Concrètement, les grévistes demandent la réouverture des Négociations Annuelles Obligatoires (NAO) avec 200€ de plus sur leur salaire et de meilleures conditions de travail, passant principalement par des embauches. Un responsable du syndicat CGT d’Argenteuil nous précise : « Il y a de plus en plus de charge de travail qui pèse sur de moins en moins de salariés. ». Cette demande de réouverture des NAO fait écho à l’attitude du PDG de l’entreprise qui, en septembre dernier, annonçait arrêter les négociations en cours et a ouvert à la place une tentative de PSE. Ce « plan social » n’est pas resté longtemps sur la table et les NAO ont repris, accordant une une augmentation générale des salaires de 0,5% sur les années 2020 et 2021, un chiffre « historiquement bas pour Dassault » selon le responsable syndical d’Argenteuil.

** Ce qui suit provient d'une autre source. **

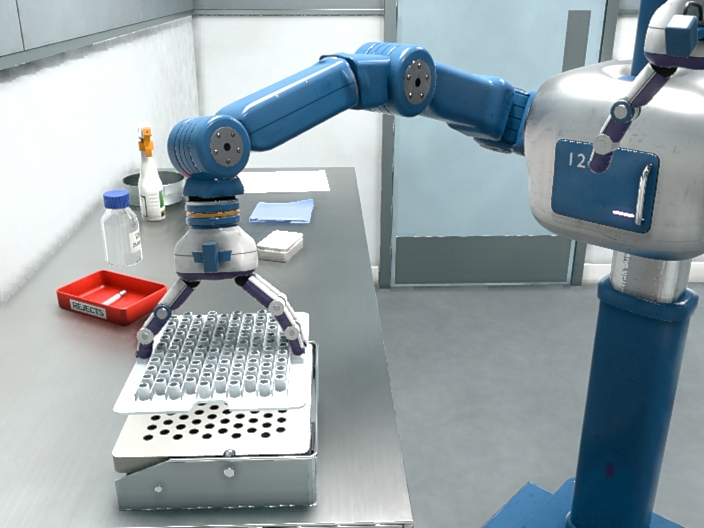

Cette augmentation minime est justifié par le patronat par une soi-disant “crise” en cours. « C’est la crise, mais pour qui ? », demandent les employés, face à une entreprise qui explique prévoir en 2021 une hausse de son chiffre d’affaires. S’il y a bien eu une baisse pour l’année 2020 les entrées d’argents sont resté importante et ont permis une redistribution importante de dividendes aux actionnaires. Le représentant CGT avec qui nous avons pu nous entretenir nous confie : « Ça fait des années que je fais les NAO, chaque année on a le droit à une excuse bidon. Dassault n’a jamais été déficitaire, on fait des centaines de millions de bénéfices tous les ans. Donc quand on arrive dans la boîte et qu’on nous dit “Oui mais vous comprenez, la parité euros-dollars elle n’est pas favorable’’, bon, ok, mais on se rend compte à la fin de l’année qu’on a fait 200 millions de bénéfices. L’année d’après on va nous dire “On a peur sur l’évolution du prix du baril de pétrole”, puis on fait 300 millions de bénéfices. A chaque fois on a des excuses bidons. »

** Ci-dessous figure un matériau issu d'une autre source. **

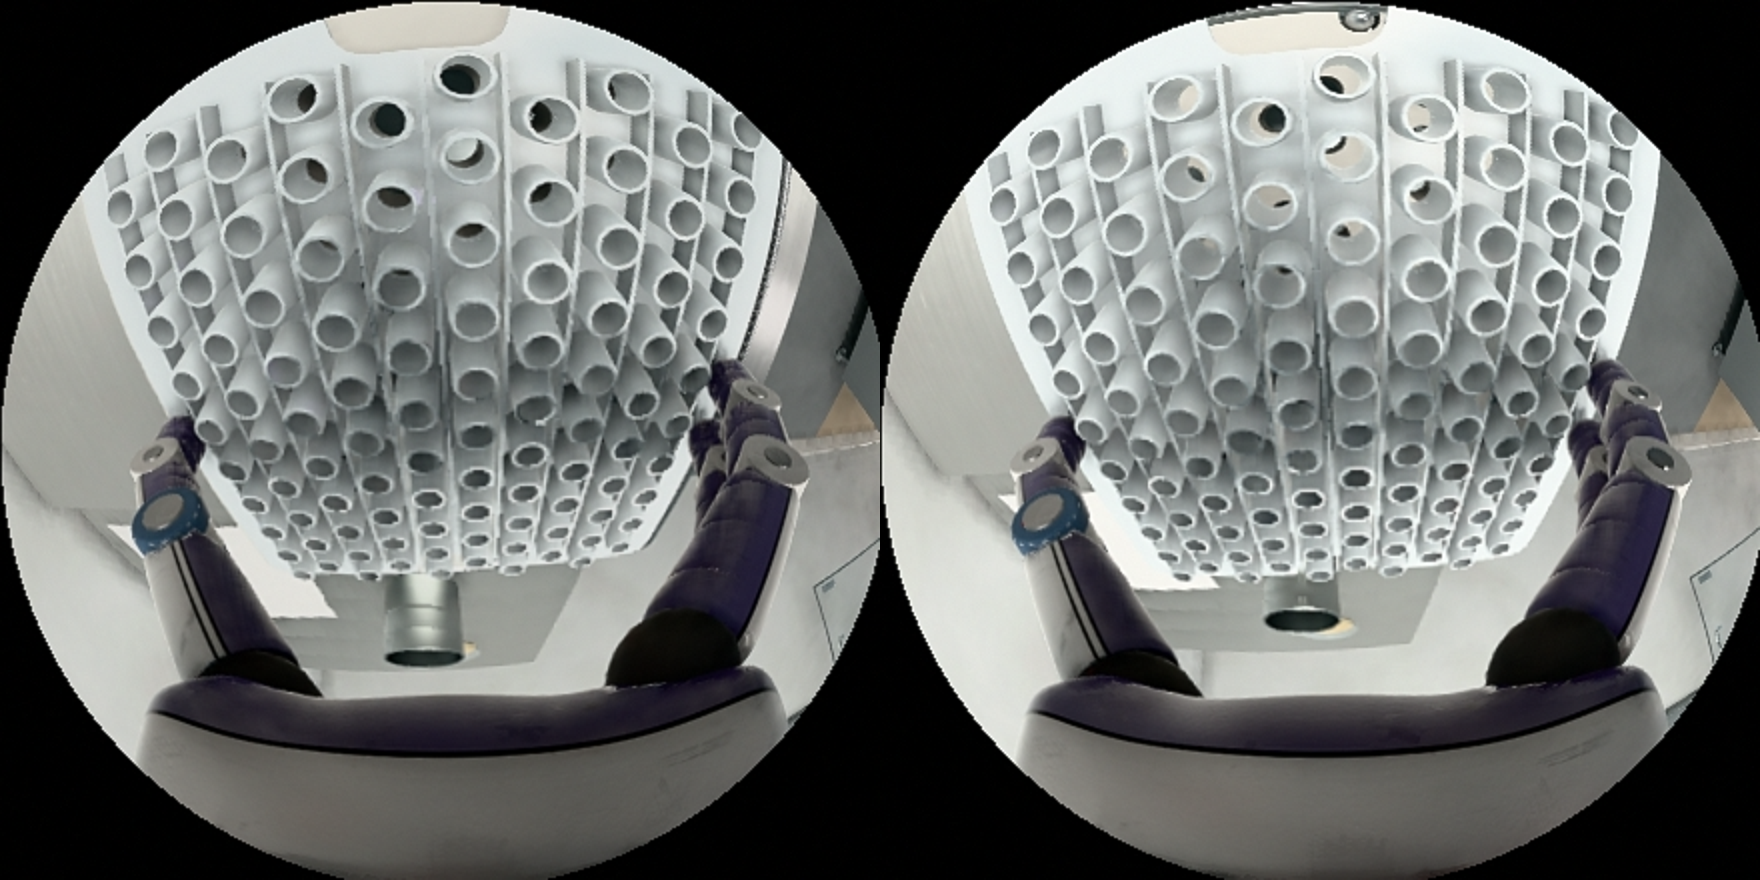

Les arguments ne manquent pas pour relancer une mobilisation, notre interlocuteur d’Argenteuil pointe trois évènements majeurs : les commandes grecques, les commandes égyptiennes et le versement de 1,2 milliard d’euros aux actionnaires par un rachat des parts d’actions. Ces événements montrent sans surprise l’hypocrisie dont fait preuve une direction qui parle de crise financière et qui, en temps de pandémie, a laissé ses employés travailler dans des conditions plus que critiquables. Pour ne donner qu’un exemple, durant le confinement, ils ont fait appel à des volontaires pour poursuivre la production, sans aucune prime ou augmentation et en les remerciant par de la répression sur la question du masque soit disant mal porté.

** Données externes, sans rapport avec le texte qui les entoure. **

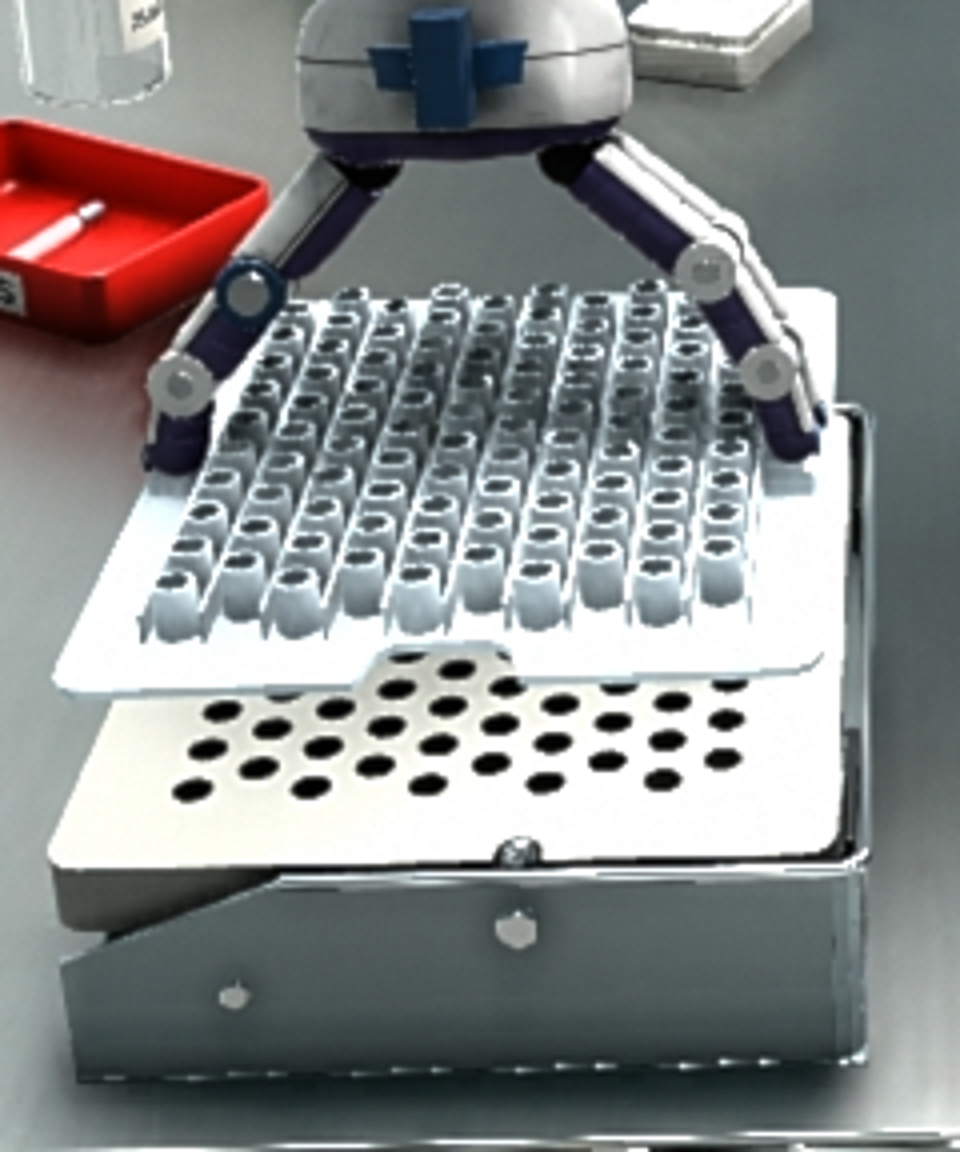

Aujourd’hui, il est facile de voir que Dassault est bien loin d’être en crise, à l’instar des autres grandes entreprises qui se sont enrichies sur le dos de leurs salariés durant la pandémie, Dassault le fait également sur le dos de la guerre. Si l’aviation civil a été plus durement touché, on voit que le secteur de l’armement se porte très bien et poursuit ses projets en lien avec les différents gouvernements autoritaires à travers le monde, comme nous le dénonçons régulièrement sur notre journal.. En somme, les bénéfices sont conséquents et le géant de l’aviation pourrait sans aucun problème financier revaloriser les salaires de ses employés. Si les salariés se disent motivés et suivent pour l’instant cette grève ponctuel reconductible, la suite de la mobilisation devra sans doute faire un saut pour faire plier l’un des leaders du domaine qui sera capable se réajuster sa production face à cette forme de contestation, mais tient à ses calendriers de livraisons qui pourrait être mis à mal par des modalités de grève plus dur.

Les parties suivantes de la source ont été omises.